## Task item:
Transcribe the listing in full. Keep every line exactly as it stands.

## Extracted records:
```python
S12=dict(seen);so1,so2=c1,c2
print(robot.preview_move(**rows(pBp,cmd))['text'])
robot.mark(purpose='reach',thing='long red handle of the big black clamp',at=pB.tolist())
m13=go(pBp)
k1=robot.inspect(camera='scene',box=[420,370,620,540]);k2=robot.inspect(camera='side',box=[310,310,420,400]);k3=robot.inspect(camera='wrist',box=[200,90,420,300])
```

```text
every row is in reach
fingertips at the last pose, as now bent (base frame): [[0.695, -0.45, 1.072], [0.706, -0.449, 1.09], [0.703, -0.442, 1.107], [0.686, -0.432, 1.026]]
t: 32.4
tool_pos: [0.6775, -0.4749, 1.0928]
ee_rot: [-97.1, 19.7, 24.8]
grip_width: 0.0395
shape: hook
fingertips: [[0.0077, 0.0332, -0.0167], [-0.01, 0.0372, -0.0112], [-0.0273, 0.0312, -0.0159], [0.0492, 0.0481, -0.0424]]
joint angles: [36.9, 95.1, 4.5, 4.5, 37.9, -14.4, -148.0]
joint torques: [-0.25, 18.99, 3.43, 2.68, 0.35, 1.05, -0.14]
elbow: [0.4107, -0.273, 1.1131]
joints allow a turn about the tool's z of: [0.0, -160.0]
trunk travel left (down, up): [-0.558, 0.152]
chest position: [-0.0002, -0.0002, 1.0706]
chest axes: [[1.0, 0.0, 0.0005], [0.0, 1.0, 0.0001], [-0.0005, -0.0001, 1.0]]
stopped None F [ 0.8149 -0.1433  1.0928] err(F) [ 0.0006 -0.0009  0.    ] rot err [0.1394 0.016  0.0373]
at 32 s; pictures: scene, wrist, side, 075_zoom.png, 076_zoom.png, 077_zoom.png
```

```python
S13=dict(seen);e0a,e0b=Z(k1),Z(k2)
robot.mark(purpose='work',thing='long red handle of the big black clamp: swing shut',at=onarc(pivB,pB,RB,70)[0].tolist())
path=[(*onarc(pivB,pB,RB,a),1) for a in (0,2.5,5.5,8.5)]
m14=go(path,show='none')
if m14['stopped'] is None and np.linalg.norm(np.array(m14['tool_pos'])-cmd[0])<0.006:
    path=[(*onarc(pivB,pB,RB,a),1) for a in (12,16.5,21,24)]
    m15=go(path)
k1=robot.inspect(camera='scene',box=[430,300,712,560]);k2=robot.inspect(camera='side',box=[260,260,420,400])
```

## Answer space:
```python
S12=dict(seen);so1,so2=c1,c2
print(robot.preview_move(**rows(pBp,cmd))['text'])
robot.mark(purpose='reach',thing='long red handle of the big black clamp',at=pB.tolist())
m13=go(pBp)
k1=robot.inspect(camera='scene',box=[420,370,620,540]);k2=robot.inspect(camera='side',box=[310,310,420,400]);k3=robot.inspect(camera='wrist',box=[200,90,420,300])
```

```text
every row is in reach
fingertips at the last pose, as now bent (base frame): [[0.695, -0.45, 1.072], [0.706, -0.449, 1.09], [0.703, -0.442, 1.107], [0.686, -0.432, 1.026]]
t: 32.4
tool_pos: [0.6775, -0.4749, 1.0928]
ee_rot: [-97.1, 19.7, 24.8]
grip_width: 0.0395
shape: hook
fingertips: [[0.0077, 0.0332, -0.0167], [-0.01, 0.0372, -0.0112], [-0.0273, 0.0312, -0.0159], [0.0492, 0.0481, -0.0424]]
joint angles: [36.9, 95.1, 4.5, 4.5, 37.9, -14.4, -148.0]
joint torques: [-0.25, 18.99, 3.43, 2.68, 0.35, 1.05, -0.14]
elbow: [0.4107, -0.273, 1.1131]
joints allow a turn about the tool's z of: [0.0, -160.0]
trunk travel left (down, up): [-0.558, 0.152]
chest position: [-0.0002, -0.0002, 1.0706]
chest axes: [[1.0, 0.0, 0.0005], [0.0, 1.0, 0.0001], [-0.0005, -0.0001, 1.0]]
stopped None F [ 0.8149 -0.1433  1.0928] err(F) [ 0.0006 -0.0009  0.    ] rot err [0.1394 0.016  0.0373]
at 32 s; pictures: scene, wrist, side, 075_zoom.png, 076_zoom.png, 077_zoom.png
```

```python
S13=dict(seen);e0a,e0b=Z(k1),Z(k2)
robot.mark(purpose='work',thing='long red handle of the big black clamp: swing shut',at=onarc(pivB,pB,RB,70)[0].tolist())
path=[(*onarc(pivB,pB,RB,a),1) for a in (0,2.5,5.5,8.5)]
m14=go(path,show='none')
if m14['stopped'] is None and np.linalg.norm(np.array(m14['tool_pos'])-cmd[0])<0.006:
    path=[(*onarc(pivB,pB,RB,a),1) for a in (12,16.5,21,24)]
    m15=go(path)
k1=robot.inspect(camera='scene',box=[430,300,712,560]);k2=robot.inspect(camera='side',box=[260,260,420,400])
```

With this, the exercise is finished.